星空書簡1-月夜に

第29期(2016年10月-11月)

はじめまして。今日から、まだ見ぬ、名前も知らないあなたに向かって
手紙を書くことにしました。でも、私はすでにあなたを知っているような
こともあるでしょうし、あなたもはたと私とあったことがあるように思う
かもしれません。

今、月齢5の月が南西の空に輝いています。しかも今夜は月のすぐ下に
明るい土星がランデブーしているのですよ。あなたの空には見えているかしら。

月は毎日、星の中を東へと移動していきます。それはまるで、お月さまが、毎日
違う星の宿にとまっているように見えたのでしょう。古代中国では、それを星宿と呼んで、
月の通り道に28種類つくりました。それが二十八宿と呼ばれる、中国オリジナルの星座の
ようなものです。

そうやって毎日渡り歩いて、今月は13日になると、「十三夜」がやってきます。
左側が少し欠けた、風情のある月。あなたの住む街では、十三夜のお月見は
やるのかしら。私は今、山梨県に住んでいますが、山梨の人たちは、十三夜の
お月見を当たり前のようにやっています。それどころか、十五夜(いわゆる仲秋の
名月、旧暦8月15日に行うお月見)を祝ったら、十三夜もやらないと縁起が悪いという
話さえあるのです。
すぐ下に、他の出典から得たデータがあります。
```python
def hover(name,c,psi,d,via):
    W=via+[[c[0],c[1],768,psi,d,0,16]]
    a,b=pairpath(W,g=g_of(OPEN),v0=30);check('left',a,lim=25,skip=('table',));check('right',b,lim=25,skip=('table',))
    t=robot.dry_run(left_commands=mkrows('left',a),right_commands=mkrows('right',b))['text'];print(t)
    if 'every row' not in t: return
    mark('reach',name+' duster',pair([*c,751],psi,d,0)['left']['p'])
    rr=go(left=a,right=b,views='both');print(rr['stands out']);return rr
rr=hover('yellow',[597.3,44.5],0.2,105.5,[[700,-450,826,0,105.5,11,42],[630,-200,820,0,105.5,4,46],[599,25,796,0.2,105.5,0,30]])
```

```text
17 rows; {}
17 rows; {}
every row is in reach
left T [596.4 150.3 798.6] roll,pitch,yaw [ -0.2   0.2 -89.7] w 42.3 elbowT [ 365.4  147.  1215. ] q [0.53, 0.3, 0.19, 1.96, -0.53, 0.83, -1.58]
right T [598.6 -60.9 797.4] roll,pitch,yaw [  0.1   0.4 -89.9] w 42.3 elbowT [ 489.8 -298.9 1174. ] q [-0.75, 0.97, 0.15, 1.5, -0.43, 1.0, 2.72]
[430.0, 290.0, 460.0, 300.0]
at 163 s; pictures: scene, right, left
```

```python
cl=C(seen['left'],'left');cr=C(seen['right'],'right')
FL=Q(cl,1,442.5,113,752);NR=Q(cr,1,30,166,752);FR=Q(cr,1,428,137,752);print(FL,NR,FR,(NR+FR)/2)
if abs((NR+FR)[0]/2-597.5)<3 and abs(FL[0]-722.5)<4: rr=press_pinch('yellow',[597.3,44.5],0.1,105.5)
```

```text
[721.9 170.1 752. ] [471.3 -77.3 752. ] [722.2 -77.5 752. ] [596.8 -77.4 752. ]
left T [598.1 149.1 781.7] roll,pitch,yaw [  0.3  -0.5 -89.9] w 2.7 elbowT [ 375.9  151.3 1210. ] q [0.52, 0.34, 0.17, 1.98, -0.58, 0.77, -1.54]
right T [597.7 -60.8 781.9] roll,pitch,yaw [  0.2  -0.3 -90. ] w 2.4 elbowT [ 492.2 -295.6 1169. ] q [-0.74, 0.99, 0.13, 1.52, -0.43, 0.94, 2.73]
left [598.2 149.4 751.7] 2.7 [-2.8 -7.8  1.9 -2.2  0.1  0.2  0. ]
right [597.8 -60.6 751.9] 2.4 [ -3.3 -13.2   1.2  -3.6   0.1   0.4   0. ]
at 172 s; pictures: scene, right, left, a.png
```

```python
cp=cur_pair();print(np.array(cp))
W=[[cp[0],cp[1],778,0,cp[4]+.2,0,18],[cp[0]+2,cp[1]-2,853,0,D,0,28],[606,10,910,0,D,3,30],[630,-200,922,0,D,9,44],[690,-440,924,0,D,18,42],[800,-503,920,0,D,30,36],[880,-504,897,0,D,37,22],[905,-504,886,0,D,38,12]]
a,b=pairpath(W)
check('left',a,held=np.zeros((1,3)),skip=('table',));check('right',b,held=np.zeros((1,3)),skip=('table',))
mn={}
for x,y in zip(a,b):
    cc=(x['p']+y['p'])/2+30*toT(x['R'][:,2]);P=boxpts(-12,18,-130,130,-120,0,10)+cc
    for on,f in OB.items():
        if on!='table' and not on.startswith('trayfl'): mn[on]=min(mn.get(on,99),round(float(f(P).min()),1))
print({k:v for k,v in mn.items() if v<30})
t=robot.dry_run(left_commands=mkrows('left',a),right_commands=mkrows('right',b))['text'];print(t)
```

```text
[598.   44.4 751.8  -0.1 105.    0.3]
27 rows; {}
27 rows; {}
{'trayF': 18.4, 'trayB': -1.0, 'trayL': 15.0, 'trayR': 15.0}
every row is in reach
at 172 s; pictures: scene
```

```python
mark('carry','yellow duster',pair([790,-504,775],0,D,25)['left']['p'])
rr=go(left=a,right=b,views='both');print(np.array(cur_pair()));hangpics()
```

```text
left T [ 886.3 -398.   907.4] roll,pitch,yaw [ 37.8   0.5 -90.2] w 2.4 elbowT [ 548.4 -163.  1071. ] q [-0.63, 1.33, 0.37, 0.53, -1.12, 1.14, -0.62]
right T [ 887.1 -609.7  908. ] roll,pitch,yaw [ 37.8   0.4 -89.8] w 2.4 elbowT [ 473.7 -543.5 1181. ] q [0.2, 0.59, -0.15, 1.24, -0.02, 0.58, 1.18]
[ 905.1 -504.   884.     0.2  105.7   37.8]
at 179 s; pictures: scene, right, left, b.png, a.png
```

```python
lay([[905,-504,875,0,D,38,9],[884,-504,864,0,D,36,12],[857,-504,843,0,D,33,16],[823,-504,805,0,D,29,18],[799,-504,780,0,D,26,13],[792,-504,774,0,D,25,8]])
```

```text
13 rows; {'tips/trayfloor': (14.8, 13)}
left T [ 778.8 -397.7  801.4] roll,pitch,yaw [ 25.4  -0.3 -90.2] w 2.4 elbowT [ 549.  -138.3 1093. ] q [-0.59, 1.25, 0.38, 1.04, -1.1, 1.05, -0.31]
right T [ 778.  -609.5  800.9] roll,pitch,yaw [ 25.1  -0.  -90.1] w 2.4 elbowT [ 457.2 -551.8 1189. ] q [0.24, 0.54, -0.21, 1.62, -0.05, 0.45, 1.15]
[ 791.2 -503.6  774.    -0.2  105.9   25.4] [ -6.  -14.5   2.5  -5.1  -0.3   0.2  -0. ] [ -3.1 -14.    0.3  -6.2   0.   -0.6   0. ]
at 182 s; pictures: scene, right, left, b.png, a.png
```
どこのコンビニエンスストアにも、十三夜用のおだんごが置かれます。
今年はたまたま9月1日と10月1日が新月だったので、ちょうど15日に十五夜、そして
13日に十三夜となりました。旧暦を生きたころの人たちと心が重なりあうようで、
少し嬉しい気分です。

月の光は、人工の光には到底なすことのできない、心を射抜くような強くて柔らかい
光をもたらしてくれますね。その光に人々が発見し、集積してきた「知」も数知れず、
またそこに馳せてきた切ない思いも数知れず・・
そんなことをあれこれ思いながら、毎日明るさを増す月をしばらく眺めませんか。

来週、ちょうど十三夜の日に、次のお手紙を書こうと思っています。
あなたの場所から、その光が見えますように、と願っています。
秋の気配が押し寄せています。どうぞご自愛を。